Le perdoné la simpleza. Julio se vuelve un poco elemental cuando llega a una nueva ciudad. Es su defensiva manera de admitir lo diferente. Y se lo perdoné doble cuando sacó de una de las maletas un jamón serrano absoluta y auténticamente español. Mi cara de adoración debió ser muy evidente, porque dijo:

—El único judío en el mundo que venera con rostro de éxtasis el jamón serrano eres tú.

—Yo también tengo algo para ti, well, is somewhere over there.

Cuando le puse enfrente las dos docenas de cintas de videotape, Julio estuvo a punto de morir de felicidad. Lo dejé hurgando entre ellas y pude dedicarme a contemplar el jamón serrano. Luego abrí su bolsa de viaje y comenzaron a salir botellas de vino, libros y latas de fabada. El Gordo tocando sus videocasetes como si fuera una novia recién estrenada, yo abrazando mi jamón. Mis vecinos se hubieran sorprendido, son de una generación que no se permite tantas emociones al mismo tiempo.

—Carajo, eres un genio, chaparrito, ¿dónde las conseguiste?

—¿De dónde sacaste estas maravillas? —preguntó Julio mesándose la calva incipiente que terminaba en una aureola de pelo largo que rebasaba la nuca.

Blackhawk films, una distribuidora de los viejos materiales de la Hal Roach. Está en un little town de lowa, Davenport.
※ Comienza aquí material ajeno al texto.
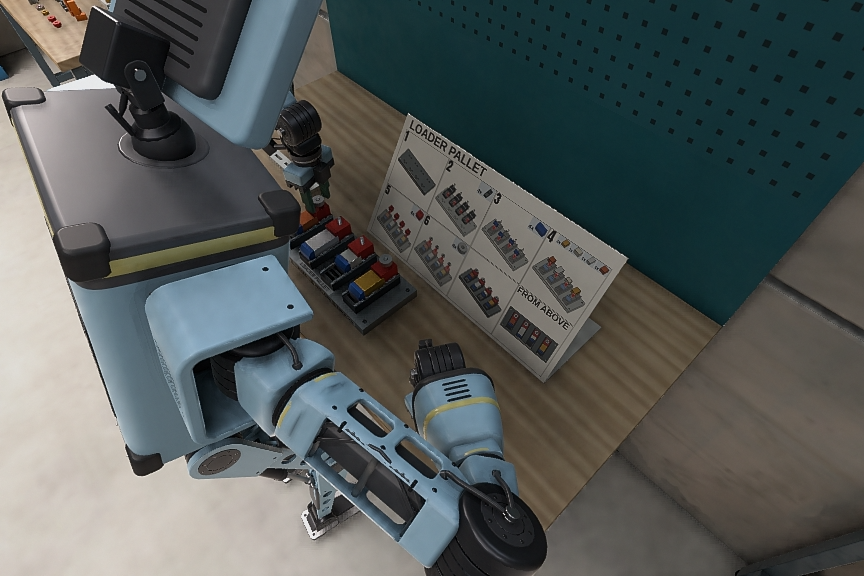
El Gordo estaba tan emocionado que cuando conseguí un sacacorchos y la dos únicas copas que me quedaban sanas en la casa, se negó a soltar las cintas. Sesenta y seis películas de lo mejor de Stan Laurel y Oliver Hardy, directamente copiadas de las versiones originales. Media hora después seguía con los videocasetes abrazados al pecho, y no los soltó ni siquiera cuando le mostré el ejemplar de Rolling Stone donde había salido nuestra última historia.